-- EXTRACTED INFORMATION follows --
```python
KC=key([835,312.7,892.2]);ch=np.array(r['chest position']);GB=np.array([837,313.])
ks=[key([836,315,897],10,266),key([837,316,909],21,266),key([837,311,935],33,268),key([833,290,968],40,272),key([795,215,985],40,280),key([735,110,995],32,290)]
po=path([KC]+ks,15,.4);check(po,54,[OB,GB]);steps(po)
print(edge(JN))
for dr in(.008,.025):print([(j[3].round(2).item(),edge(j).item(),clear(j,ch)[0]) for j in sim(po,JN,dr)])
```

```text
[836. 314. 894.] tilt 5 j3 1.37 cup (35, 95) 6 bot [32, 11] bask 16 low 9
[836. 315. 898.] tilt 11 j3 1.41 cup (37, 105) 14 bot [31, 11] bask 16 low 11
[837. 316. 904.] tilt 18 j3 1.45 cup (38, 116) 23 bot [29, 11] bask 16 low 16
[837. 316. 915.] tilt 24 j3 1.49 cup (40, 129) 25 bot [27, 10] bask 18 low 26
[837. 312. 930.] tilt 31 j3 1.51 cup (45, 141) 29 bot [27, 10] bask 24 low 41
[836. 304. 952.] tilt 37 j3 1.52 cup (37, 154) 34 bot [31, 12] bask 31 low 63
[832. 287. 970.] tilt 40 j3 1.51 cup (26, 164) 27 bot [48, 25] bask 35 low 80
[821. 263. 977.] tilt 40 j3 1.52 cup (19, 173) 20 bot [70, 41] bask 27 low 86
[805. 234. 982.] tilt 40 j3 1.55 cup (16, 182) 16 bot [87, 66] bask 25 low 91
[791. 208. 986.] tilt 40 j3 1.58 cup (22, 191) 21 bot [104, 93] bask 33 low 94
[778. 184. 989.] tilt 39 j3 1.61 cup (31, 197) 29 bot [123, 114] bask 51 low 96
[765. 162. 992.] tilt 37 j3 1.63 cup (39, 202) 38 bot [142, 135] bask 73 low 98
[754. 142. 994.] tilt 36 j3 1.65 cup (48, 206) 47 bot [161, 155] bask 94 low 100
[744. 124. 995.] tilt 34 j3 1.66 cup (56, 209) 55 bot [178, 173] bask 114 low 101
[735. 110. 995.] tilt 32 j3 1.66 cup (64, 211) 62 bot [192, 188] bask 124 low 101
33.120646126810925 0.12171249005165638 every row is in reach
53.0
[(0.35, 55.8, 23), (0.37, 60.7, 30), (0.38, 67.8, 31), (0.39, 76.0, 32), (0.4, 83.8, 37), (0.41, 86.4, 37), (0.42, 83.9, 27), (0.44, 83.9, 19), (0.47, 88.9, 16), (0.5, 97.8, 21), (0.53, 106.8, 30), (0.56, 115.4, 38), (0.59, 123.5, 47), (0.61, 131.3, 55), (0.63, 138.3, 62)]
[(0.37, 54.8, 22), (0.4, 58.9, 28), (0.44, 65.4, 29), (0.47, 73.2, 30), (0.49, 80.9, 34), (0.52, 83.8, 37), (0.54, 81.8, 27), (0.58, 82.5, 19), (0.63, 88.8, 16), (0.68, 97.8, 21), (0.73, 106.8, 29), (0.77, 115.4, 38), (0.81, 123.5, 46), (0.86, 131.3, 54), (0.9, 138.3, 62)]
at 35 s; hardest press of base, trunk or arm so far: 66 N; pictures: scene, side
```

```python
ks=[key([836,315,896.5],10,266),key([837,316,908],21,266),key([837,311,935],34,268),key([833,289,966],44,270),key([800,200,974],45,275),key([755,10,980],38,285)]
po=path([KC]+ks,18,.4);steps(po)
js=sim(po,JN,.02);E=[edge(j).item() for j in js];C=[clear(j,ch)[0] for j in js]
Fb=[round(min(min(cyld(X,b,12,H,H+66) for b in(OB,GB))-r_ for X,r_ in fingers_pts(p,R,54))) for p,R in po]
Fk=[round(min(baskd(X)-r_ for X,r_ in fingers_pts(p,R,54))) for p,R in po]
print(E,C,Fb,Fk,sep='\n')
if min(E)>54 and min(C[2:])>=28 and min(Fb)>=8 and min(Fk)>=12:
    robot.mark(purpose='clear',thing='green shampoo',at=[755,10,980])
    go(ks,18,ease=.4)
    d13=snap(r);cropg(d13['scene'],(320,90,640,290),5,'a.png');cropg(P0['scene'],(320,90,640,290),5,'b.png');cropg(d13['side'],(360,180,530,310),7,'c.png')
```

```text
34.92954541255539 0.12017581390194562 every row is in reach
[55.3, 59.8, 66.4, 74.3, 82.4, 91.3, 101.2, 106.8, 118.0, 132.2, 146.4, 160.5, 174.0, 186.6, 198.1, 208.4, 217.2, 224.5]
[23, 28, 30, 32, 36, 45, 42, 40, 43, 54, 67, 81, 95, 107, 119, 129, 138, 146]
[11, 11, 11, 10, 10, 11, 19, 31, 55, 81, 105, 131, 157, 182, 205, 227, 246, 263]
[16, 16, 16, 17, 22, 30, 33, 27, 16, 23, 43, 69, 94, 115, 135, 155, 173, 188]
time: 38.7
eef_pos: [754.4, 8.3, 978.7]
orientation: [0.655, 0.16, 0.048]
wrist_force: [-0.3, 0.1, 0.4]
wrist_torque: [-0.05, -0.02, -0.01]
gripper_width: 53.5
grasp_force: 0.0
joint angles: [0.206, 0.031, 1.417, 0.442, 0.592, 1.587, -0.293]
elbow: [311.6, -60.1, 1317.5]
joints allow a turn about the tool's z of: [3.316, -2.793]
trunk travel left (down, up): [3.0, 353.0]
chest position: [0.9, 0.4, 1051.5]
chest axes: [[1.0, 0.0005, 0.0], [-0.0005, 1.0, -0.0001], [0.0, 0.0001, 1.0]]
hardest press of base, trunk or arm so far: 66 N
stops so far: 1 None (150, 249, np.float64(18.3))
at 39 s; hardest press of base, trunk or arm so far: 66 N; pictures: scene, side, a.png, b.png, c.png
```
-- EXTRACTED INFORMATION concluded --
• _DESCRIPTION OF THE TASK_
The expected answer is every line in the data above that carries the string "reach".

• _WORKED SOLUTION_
33.120646126810925 0.12171249005165638 every row is in reach
34.92954541255539 0.12017581390194562 every row is in reach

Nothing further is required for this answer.